Musk’s apocalypse is sexy. From Blade Runner to 2001: A Space Odyssey, the American public loves the story of robot uprisings and the human cadre brave enough to save us. They’ll buy tickets to watch these movies, and they’ll buy into the idea that a machine revolt could happen. The real problem, the one of human inequality, is unimaginative and depressing to think about. Neo might be able to save humanity from the Matrix, but he can’t deliver us from income inequality, unemployment, and economic displacement.
It’s in this sense that Musk’s comments are irresponsible. If we spend all our time worried that the sky is falling, we have no time left to stop and think about the very real lion’s den we’re walking into. One of the world’s leading A.I. experts, Andrew Ng, put it clearly at the 2015 GPU Tech Conference: “Rather than being distracted by evil killer robots, the challenge to labor caused by these machines is a conversation that academia and industry and government should have.”
A large part of the disagreement between the apocalyptic crowd (led by Musk) and the practical concerns crowd (like Brooks and Ng) comes down exactly to a depth of understanding. Brooks identified this in the TechCrunch interview when he pointed out that the purveyors of existential A.I. fear typically aren’t computer scientists. For A.I. and machine learning scientists, their day-to-day worry isn’t that their creations will evolve a malicious personality—it’s that they will roll into a fountain and short-circuit.
Likewise, in academia, research papers try to incrementally improve the accuracy with which computers can identify human actions in video, like eating and playing basketball. Those are concrete goals. Did the robot fall into the fountain? Did we improve our error rate? You can meet these goals or fall short, but whatever happens, the outcome is clear and concrete.

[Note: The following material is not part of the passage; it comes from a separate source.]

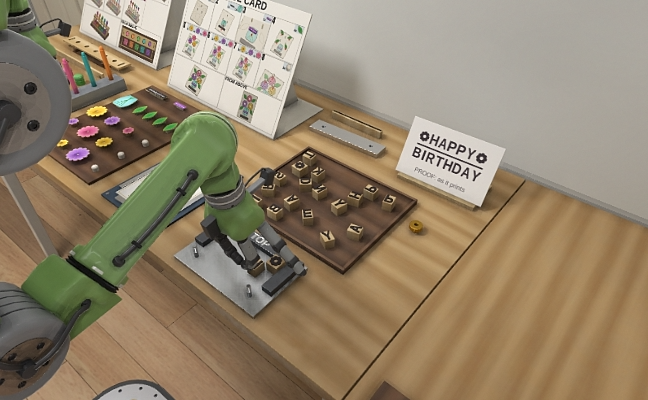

Musk and the general public, on the other hand, are consumed by the problem of true machine intelligence, a problem with no real definition. That problem is ill-defined in its bones. As famed British psychologist Richard Gregory put it in a 1998 textbook: “Innumerable tests are available for measuring intelligence, yet no one is quite certain of what intelligence is, or even just what it is that the available tests are measuring.” If we can’t define intelligence for ourselves, how should we define it for our creations?

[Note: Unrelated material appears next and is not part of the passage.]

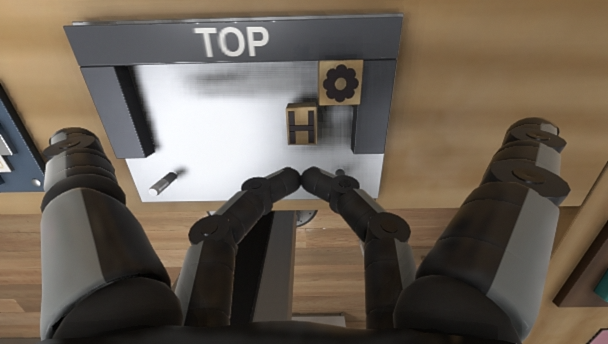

But the well-defined technical problems of A.I. and machine learning aren’t generally interesting, and the ill-defined philosophical problems of intelligence are intractable even for experts. Instead of battling over who understands A.I. better, perhaps Zuckerberg and Musk should team up to address the A.I. issues really worth worrying about—like workers displaced by Silicon Valley’s creations.